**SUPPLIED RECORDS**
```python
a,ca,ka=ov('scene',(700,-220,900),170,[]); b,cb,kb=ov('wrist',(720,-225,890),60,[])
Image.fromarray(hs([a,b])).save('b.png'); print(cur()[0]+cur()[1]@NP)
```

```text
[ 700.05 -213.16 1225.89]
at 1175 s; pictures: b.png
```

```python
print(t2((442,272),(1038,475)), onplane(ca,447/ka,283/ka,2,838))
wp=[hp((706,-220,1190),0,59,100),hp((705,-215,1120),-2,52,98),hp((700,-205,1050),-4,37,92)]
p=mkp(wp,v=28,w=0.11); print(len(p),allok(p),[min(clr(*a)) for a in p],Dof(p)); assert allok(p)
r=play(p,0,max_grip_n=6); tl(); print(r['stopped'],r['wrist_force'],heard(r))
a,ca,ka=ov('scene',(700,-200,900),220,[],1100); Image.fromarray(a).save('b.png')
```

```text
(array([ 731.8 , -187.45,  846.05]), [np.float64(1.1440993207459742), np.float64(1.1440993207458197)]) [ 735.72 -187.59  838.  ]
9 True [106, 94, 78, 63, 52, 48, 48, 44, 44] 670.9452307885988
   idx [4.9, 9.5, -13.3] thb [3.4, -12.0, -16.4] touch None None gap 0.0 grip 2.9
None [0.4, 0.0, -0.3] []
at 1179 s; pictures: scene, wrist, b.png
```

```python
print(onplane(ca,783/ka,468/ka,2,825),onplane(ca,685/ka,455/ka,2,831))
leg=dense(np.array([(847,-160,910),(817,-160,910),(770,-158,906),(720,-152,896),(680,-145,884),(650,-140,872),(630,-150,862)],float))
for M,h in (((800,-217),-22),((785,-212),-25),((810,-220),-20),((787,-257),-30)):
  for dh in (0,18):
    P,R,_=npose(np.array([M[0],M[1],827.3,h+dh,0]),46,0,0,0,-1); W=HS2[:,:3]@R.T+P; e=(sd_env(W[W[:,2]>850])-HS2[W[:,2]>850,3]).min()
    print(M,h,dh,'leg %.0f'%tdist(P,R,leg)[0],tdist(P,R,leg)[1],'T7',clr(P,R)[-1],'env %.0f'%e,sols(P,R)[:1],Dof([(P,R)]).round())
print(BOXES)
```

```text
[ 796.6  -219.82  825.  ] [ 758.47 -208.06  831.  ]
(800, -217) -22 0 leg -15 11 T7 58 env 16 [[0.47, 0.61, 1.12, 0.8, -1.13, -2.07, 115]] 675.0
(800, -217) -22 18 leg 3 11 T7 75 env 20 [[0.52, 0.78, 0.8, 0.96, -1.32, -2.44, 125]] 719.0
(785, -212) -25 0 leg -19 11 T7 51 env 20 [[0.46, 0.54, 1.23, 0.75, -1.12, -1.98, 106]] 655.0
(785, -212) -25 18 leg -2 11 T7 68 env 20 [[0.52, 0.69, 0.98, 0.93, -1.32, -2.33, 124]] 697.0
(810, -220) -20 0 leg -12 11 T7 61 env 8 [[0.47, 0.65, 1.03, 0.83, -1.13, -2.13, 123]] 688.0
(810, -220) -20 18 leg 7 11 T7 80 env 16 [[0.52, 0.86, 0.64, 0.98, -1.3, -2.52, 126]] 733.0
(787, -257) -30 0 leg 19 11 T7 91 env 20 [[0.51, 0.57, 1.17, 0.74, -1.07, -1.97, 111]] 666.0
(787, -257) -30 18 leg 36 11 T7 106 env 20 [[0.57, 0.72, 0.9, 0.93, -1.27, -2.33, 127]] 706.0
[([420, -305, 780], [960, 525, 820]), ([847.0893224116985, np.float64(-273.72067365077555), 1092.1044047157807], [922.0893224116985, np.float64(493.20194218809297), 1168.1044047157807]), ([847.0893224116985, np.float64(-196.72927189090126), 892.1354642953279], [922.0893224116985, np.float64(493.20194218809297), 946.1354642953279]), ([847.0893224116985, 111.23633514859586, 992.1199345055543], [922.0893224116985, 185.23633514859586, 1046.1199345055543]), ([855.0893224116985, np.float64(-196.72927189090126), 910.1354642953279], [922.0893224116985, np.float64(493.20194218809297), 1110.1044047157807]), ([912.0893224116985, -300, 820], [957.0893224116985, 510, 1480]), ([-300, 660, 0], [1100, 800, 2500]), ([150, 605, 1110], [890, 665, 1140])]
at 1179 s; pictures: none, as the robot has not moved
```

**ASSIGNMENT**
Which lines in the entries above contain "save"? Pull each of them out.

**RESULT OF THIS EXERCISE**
Image.fromarray(hs([a,b])).save('b.png'); print(cur()[0]+cur()[1]@NP)
a,ca,ka=ov('scene',(700,-200,900),220,[],1100); Image.fromarray(a).save('b.png')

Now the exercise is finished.